Ascophyllan isolated from the brown alga Ascophyllum nodosum is a fucose-containing sulfated polysaccharide, which has similar but distinct characteristic monosaccharide composition and entire chemical structure to fucoidan. In this study, we examined the effects of ascophyllan, fucoidan isolated from A. nodosum (A-fucoidan), and fucoidan from Sigma (S-fucoidan) as a representative fucoidan derived from other source (Fucus vesiculosus) on mouse macrophage cell line RAW264.7 cells. No significant cytotoxic effects of ascophyllan and A-fucoidan on RAW264.7 cells were observed up to 1000 μg/ml, while S-fucoidan showed cytotoxic effect in a concentration-dependent manner. Ascophyllan induced extremely higher level of nitric oxide (NO) production from RAW264.7 cells than those induced by fucoidans over the concentration range tested (0–200 μg/ml). Reverse transcription polymerase chain reaction (RT-PCR) and western blot analysis revealed that expression level of inducible NO synthase (iNOS) in ascophyllan-treated RAW264.7 cells was much higher than the levels detected in the cells treated with fucoidans. Furthermore, the activities of ascophyllan to induce the secretion of tumor necrosis factor-α (TNF-α) and granulocyte colony-stimulating factor (G-CSF) from RAW264.7 cells were also greater than those induced by fucoidans especially at lower concentration range (3.1–50 μg/ml). The activities of ascophyllan to induce NO and cytokine production in mouse peritoneal macrophages were also stronger than those of fucoidans.
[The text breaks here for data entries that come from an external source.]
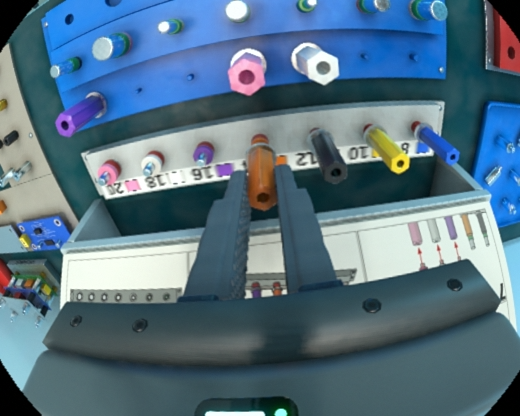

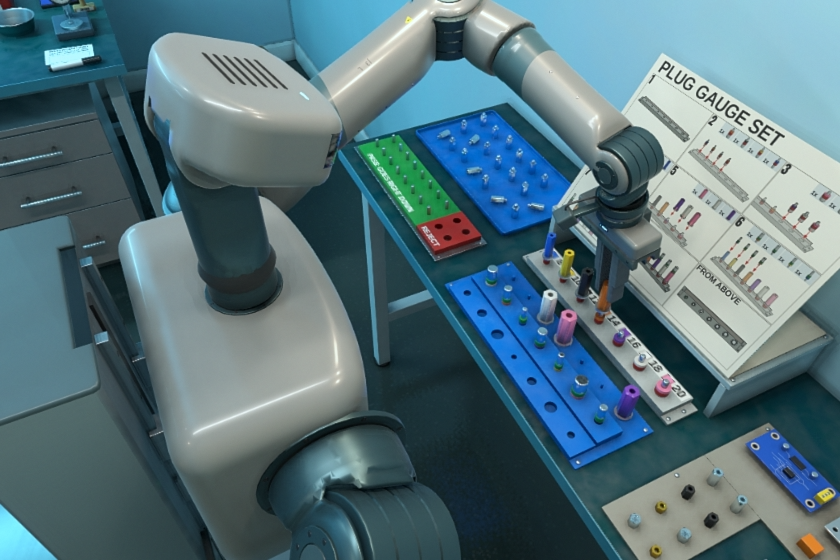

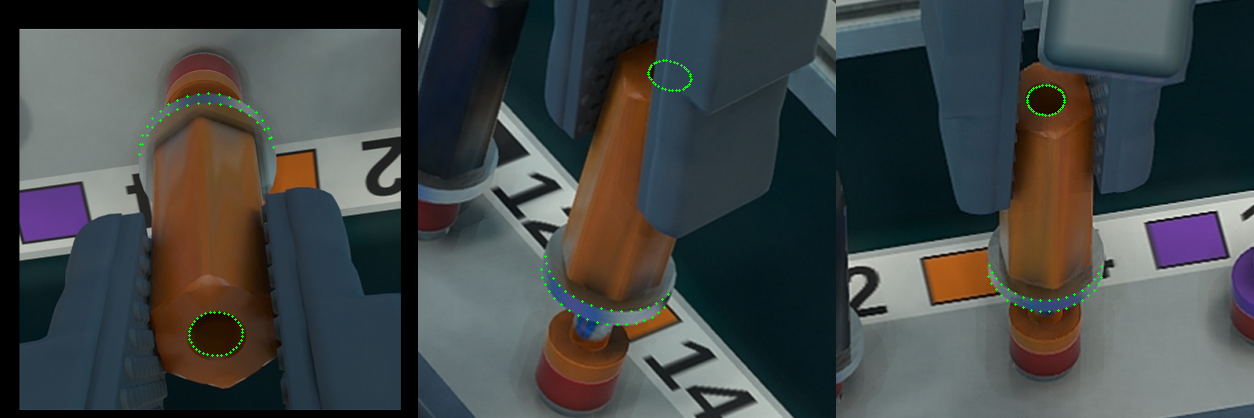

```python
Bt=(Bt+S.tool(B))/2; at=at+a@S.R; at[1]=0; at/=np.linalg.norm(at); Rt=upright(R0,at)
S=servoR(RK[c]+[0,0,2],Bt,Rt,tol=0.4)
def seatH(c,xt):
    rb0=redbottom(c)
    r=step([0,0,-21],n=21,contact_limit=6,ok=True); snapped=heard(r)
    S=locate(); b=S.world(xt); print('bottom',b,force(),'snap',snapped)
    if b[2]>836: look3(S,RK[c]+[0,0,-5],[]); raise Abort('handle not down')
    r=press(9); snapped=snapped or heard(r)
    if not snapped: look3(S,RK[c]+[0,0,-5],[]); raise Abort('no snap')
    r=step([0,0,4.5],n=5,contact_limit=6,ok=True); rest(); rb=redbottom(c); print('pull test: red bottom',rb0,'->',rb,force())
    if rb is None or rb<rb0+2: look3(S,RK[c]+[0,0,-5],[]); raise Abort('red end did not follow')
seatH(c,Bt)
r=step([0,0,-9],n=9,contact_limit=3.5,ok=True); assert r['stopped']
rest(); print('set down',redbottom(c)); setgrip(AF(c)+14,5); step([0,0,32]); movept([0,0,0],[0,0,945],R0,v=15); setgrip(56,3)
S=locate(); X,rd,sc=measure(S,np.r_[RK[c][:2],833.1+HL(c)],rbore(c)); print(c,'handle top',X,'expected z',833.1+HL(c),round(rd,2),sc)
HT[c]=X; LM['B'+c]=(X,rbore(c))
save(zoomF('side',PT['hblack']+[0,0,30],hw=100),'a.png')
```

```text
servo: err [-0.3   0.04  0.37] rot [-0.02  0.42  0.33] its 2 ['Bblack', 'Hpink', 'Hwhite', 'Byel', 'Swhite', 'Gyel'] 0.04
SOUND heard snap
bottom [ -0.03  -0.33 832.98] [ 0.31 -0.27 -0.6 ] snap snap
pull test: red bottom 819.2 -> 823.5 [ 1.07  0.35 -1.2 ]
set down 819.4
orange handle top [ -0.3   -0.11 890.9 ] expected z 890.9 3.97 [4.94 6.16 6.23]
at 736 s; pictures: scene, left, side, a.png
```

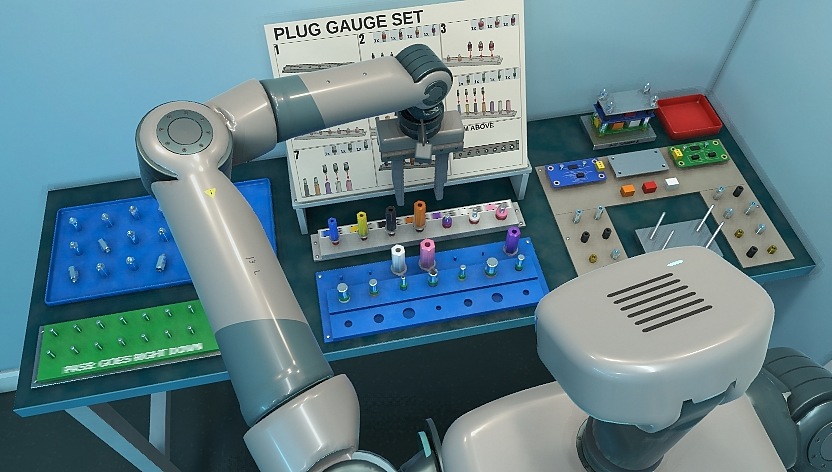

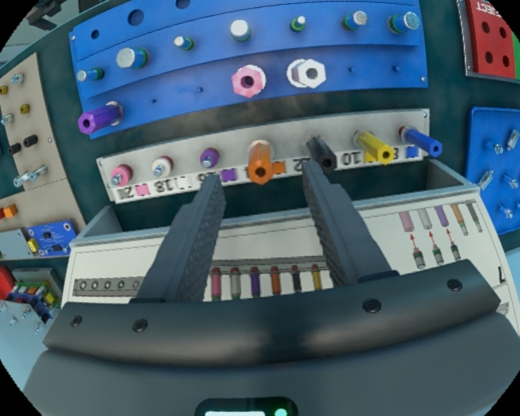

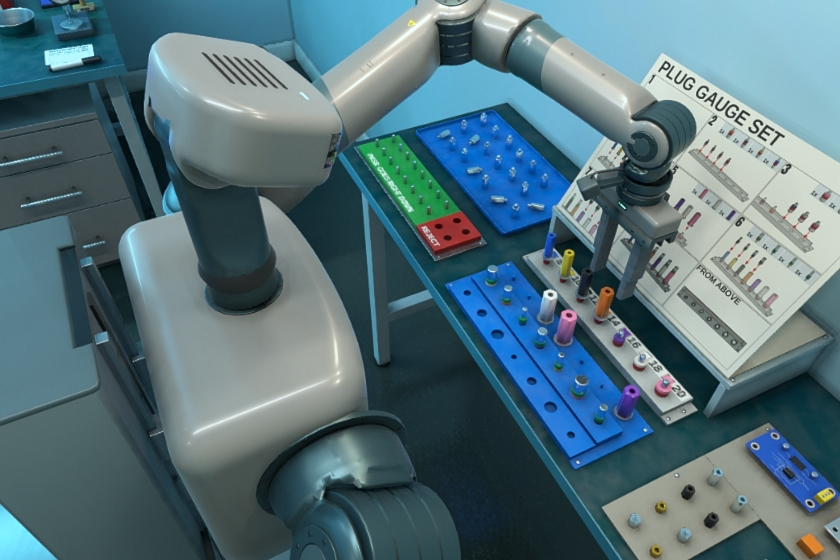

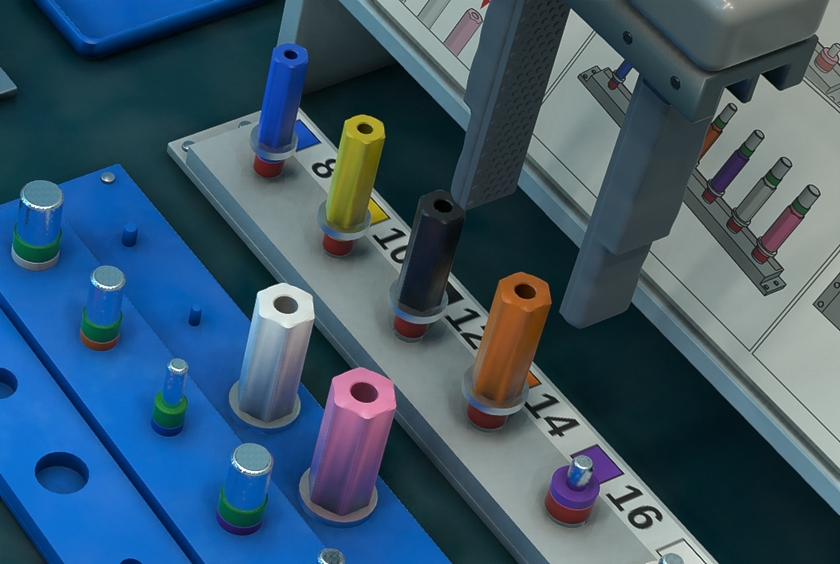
Electrophoretic mobility shift assay (EMSA) using infrared dye labeled nuclear factor-kappa B (NF-κB) and AP-1 consensus sequences suggested that ascophyllan can strongly activate these transcription factors. Marked increase in the nuclear translocation of p65, and the phosphorylation and degradation of IκB-α were also observed in ascophyllan-treated RAW264.7 cells. Analysis using mitogen-activated protein (MAP) kinase inhibitors and western blot analysis suggested that c-Jun N-terminal kinase (JNK) and p38 MAP kinase are mainly involved in ascophyllan-induced NO production.